Bonjour mon cher petit adoré, bonjour mon petit homme. Je suis levée depuis 8 h., mais j’ai voulu arranger Claire dans le cas où on la viendrait chercher de bonne heure ; et d’une chose à l’autre, je t’écris plus tard que je ne voudrais. Mais je vais rentrer à partir de demain dans mes bonnes habitudes, qui sont de te consacrer la première pensée et la première action de ma journée. J’ai bien fait de ne pas sortir hier, ça t’a forcé à te reposer un peu et vraiment tu en avais besoin, car tu étais épuisé de fatigue et de chaleur. Bonjour ma joie. Bonjour ma vie. Bonjour mon Toto adoré. Je t’aime. Tu devrais bien tâcher de me donner un petit bout de ta soirée pour souper avec moi. Tu sais que tu m’avais promis à l’occasion de ta fête de me mener dîner aux Marronniersa [1] ? Mais comme je sens que dans ce moment-ci c’est impossible, je borne mes prétentions à un petit souper à L’HEURE que tu VOUDRAS, pourvu que je t’aie, ça m’est égal. Le plus tôtb c’est toujours le meilleur, mais vaut mieux TRÈS TARD que jamais. Tâche d’arranger cela pour très tôt et tu combleras de joie ta Juju qui t’adore.

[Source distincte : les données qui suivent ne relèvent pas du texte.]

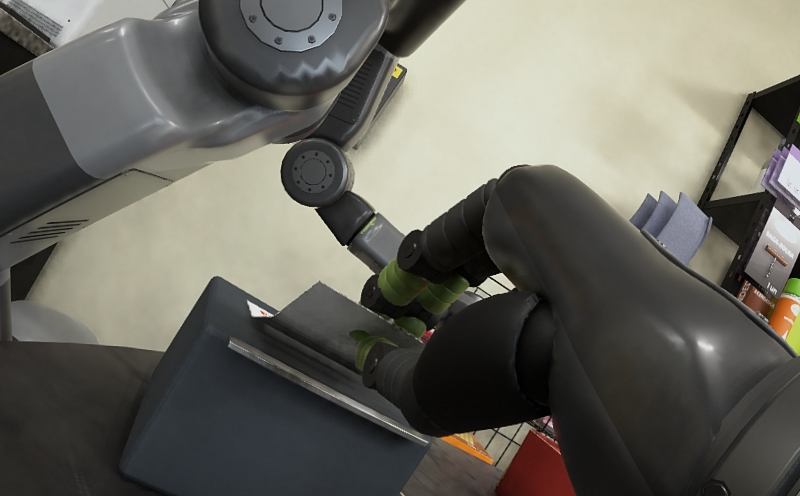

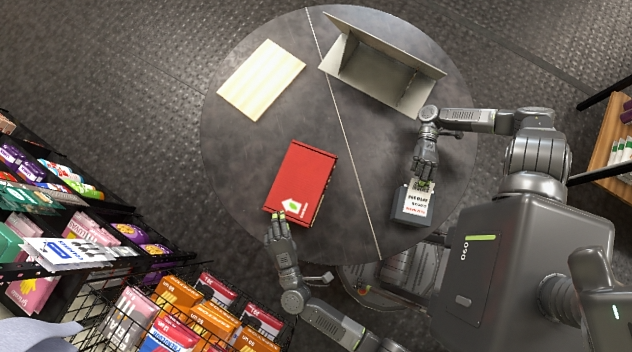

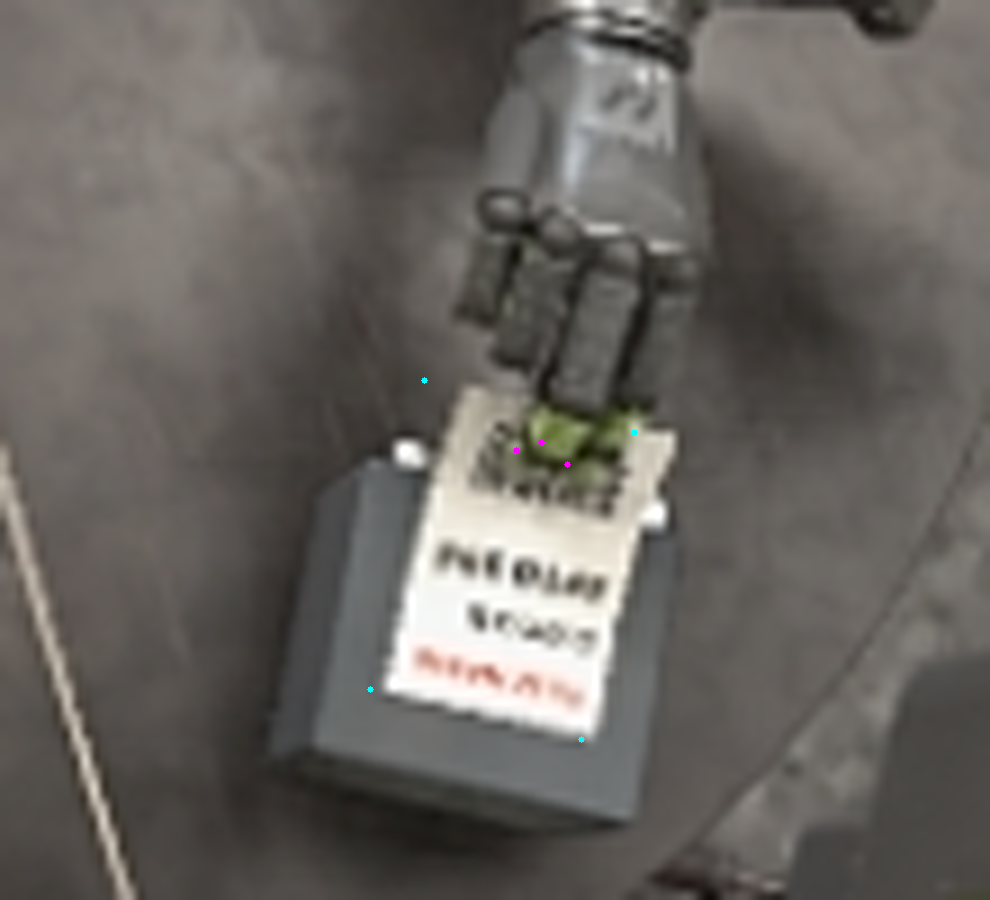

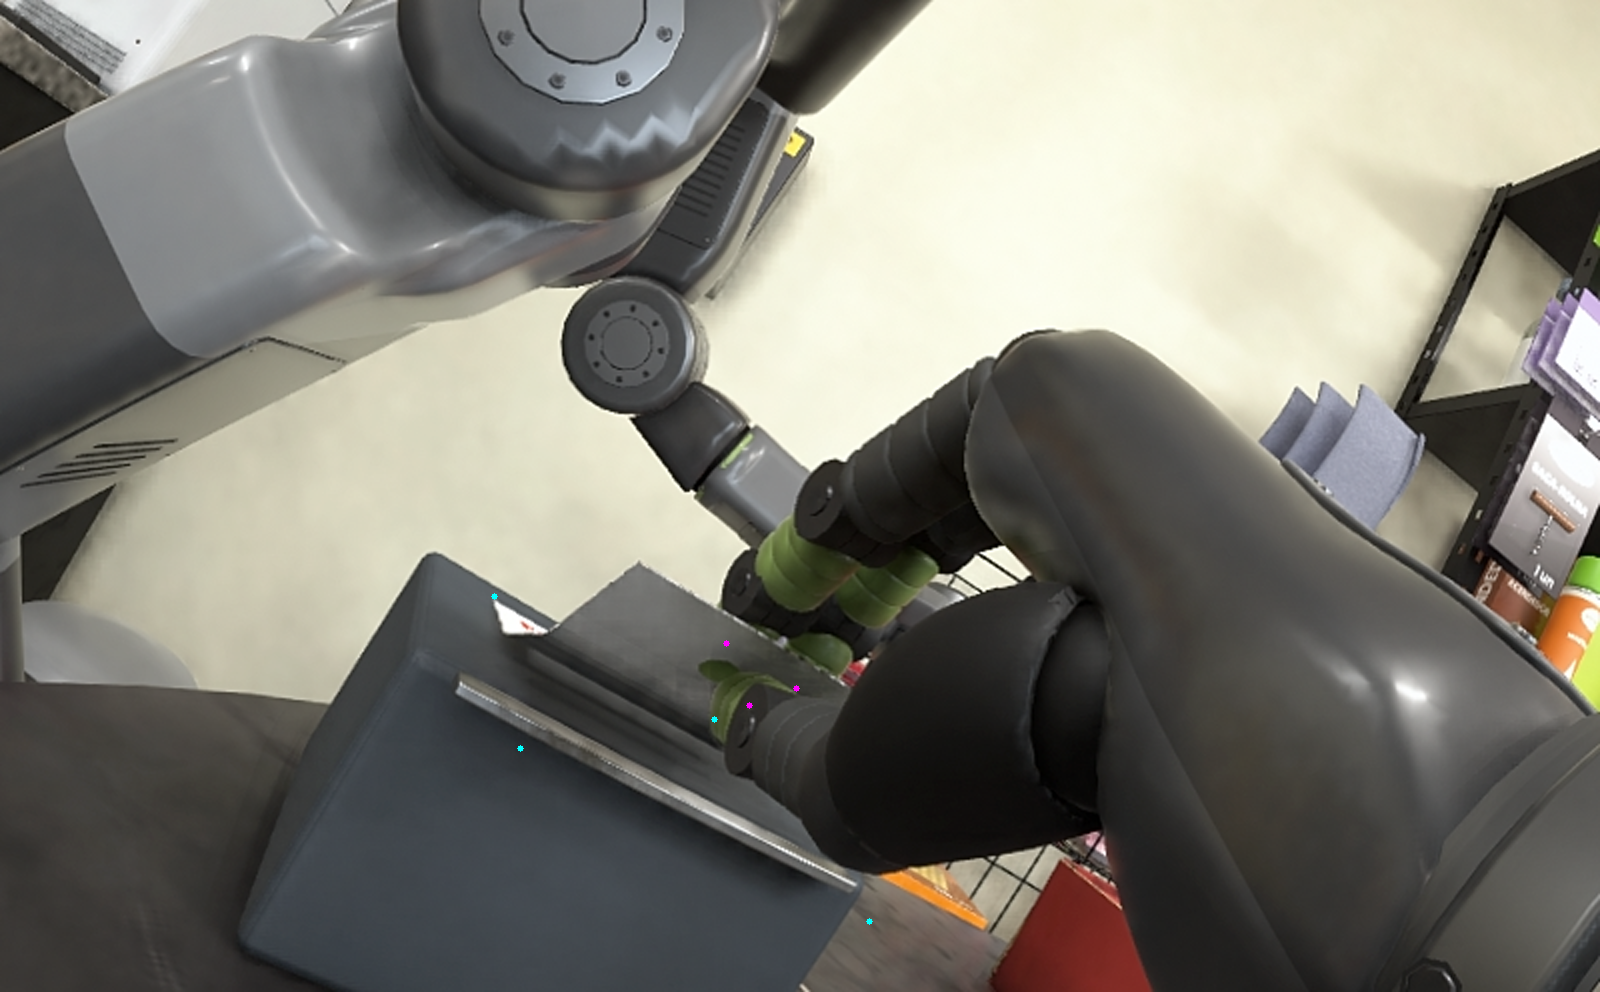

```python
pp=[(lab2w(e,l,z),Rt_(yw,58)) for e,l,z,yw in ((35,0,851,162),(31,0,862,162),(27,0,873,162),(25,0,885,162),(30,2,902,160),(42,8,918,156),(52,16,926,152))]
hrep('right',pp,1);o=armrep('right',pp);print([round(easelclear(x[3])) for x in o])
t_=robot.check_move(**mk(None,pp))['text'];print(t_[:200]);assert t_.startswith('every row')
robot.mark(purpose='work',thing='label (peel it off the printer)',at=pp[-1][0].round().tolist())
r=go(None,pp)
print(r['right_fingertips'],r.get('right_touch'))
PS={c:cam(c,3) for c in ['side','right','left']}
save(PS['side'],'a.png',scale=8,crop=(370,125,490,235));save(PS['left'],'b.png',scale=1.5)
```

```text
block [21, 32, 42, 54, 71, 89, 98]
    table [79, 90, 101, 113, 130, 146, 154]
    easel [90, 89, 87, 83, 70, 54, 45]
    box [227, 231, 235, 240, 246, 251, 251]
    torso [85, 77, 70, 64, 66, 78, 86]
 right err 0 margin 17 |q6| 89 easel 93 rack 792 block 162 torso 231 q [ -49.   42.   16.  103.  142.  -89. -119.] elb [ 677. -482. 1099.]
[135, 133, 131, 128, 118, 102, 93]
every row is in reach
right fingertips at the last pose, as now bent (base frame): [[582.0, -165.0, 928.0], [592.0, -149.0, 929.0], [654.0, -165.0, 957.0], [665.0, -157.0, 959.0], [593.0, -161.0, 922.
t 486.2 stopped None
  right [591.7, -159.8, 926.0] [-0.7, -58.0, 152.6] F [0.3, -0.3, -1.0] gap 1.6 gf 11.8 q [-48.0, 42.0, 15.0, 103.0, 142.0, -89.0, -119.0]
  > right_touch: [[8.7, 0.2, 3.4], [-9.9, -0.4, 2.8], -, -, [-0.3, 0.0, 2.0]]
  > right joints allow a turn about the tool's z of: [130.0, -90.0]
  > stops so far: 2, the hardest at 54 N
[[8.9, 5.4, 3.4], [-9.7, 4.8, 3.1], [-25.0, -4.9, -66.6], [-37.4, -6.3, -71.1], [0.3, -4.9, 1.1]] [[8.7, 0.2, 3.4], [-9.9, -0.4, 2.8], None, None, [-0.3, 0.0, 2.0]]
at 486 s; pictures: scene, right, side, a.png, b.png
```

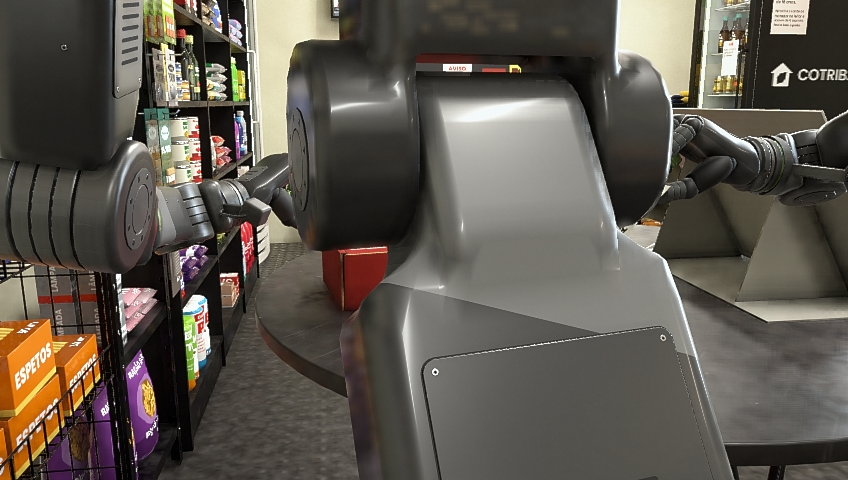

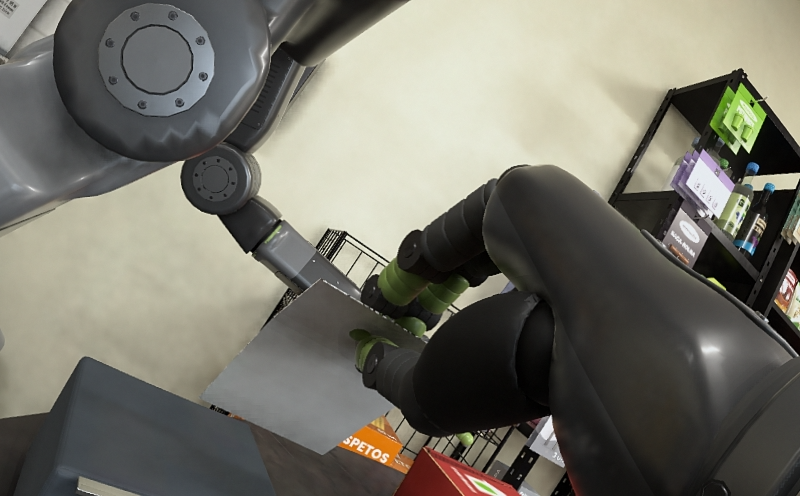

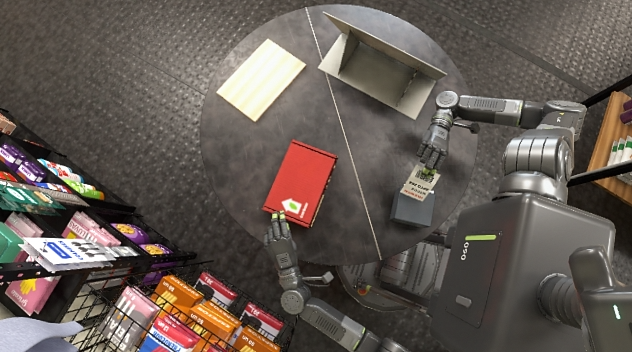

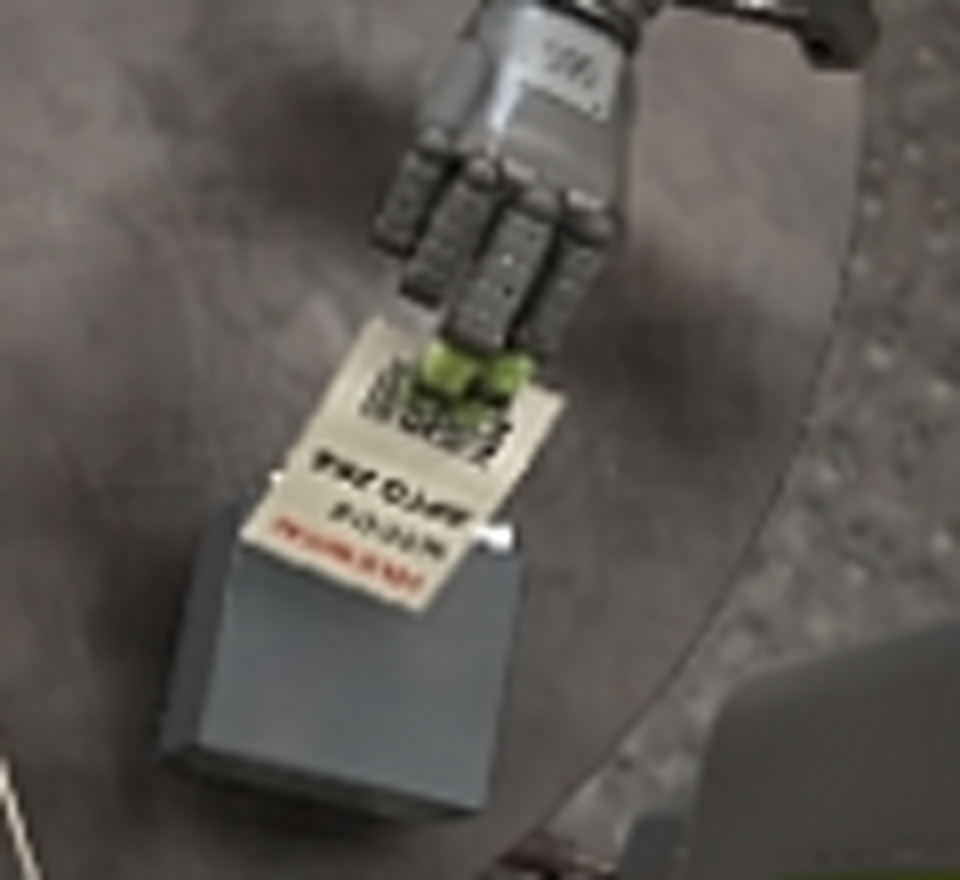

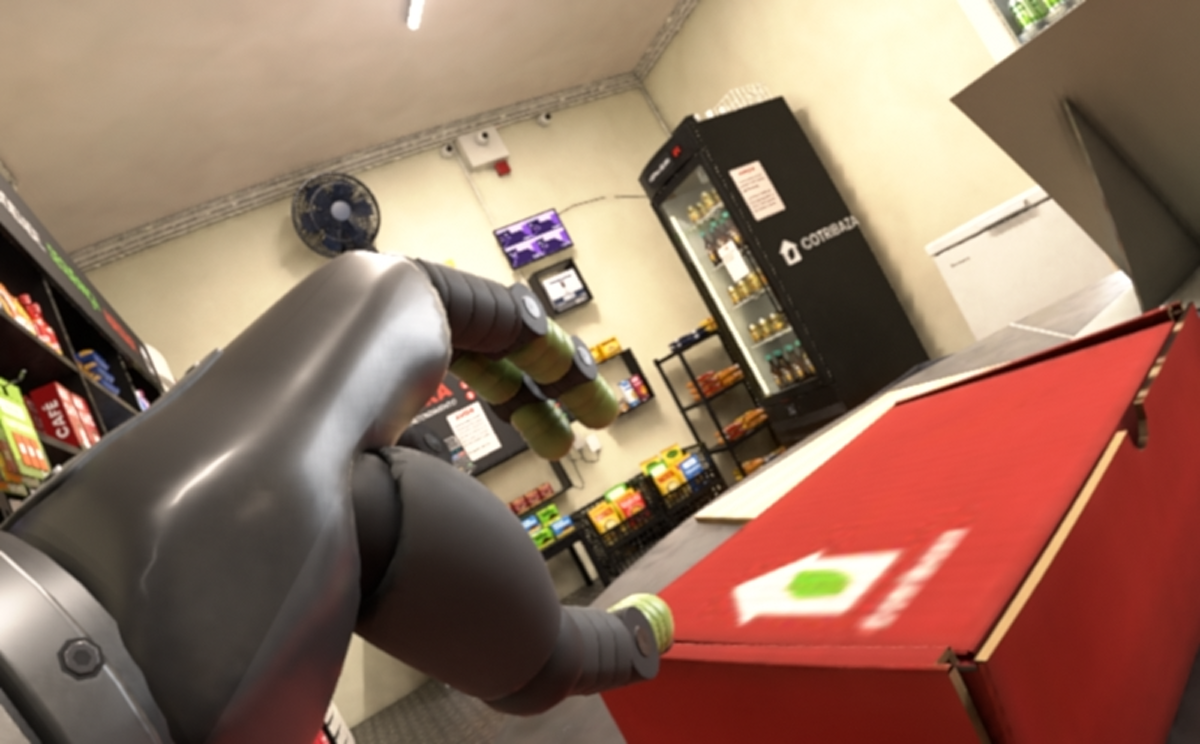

BnF, Mss, NAF 16339, f. 177-178
Transcription de Madeleine Liszewski assistée de Jean-Marc Hovasse

a) « maronniers ».
b) « plutôt ».


31 juillet [1839], mercredi soir, 5 h ½

J’ai été contrariée toute la journée, mon Toto, et tout cela à cause de Claire. Au reste, Lanvin n’est venu la chercher qu’à quatre heures et demie, et pendant ce temps-là la bonne de la pension, qui est accablée de besogne aujourd’hui, venait savoir pourquoi Claire ne venait pas. Enfin cette pauvre fille a eu tous les guignons possiblesa aujourd’hui. J’espère cependant qu’ils s’arrêteront sur le seuil de sa porte. À propos, j’ai vendu mes vieux bric-à-bracb, puants et embarrassants, 10 francs. Juste le prix que m’a coûté le parapluie. Le premier marchand m’en avait offert 3 francs. Je l’ai renvoyé avec indignation. Bref, le second, après bien des débats, m’en a donnéc 10 francs et je les lui ai laissés. Maintenant si j’étais sûre de passer la soirée avec vous ou bien encore de déjeuner côte à côte avec vous dans mon DODO, je serais la plus heureuse des femmes, mon Toto. Mais hélas ! Sans petits pois aucun puisque vous trouvez que cela gâte le style [2], je n’ai pas le plus petit espoir, aussi si vous me donnez l’une ou l’autre de ces deux choses, votre soirée ou votre matinée, vous auriez tous les honneurs et tous les bénéfices d’une surprise agréable et inattendued.
Je vous aime mon Toto. Baisez-moi, aimez-moi et ne m’oubliez pas trop longtemps.

Juliette

BnF, Mss, NAF 16339, f. 179-180
Transcription de Madeleine Liszewski assistée de Jean-Marc Hovasse

a) « possible ».
b) « brics à brac ».
c) « donner ».
d) « innatendue ».

Notes

[1Les Marronniers est un restaurant réputé de Bercy.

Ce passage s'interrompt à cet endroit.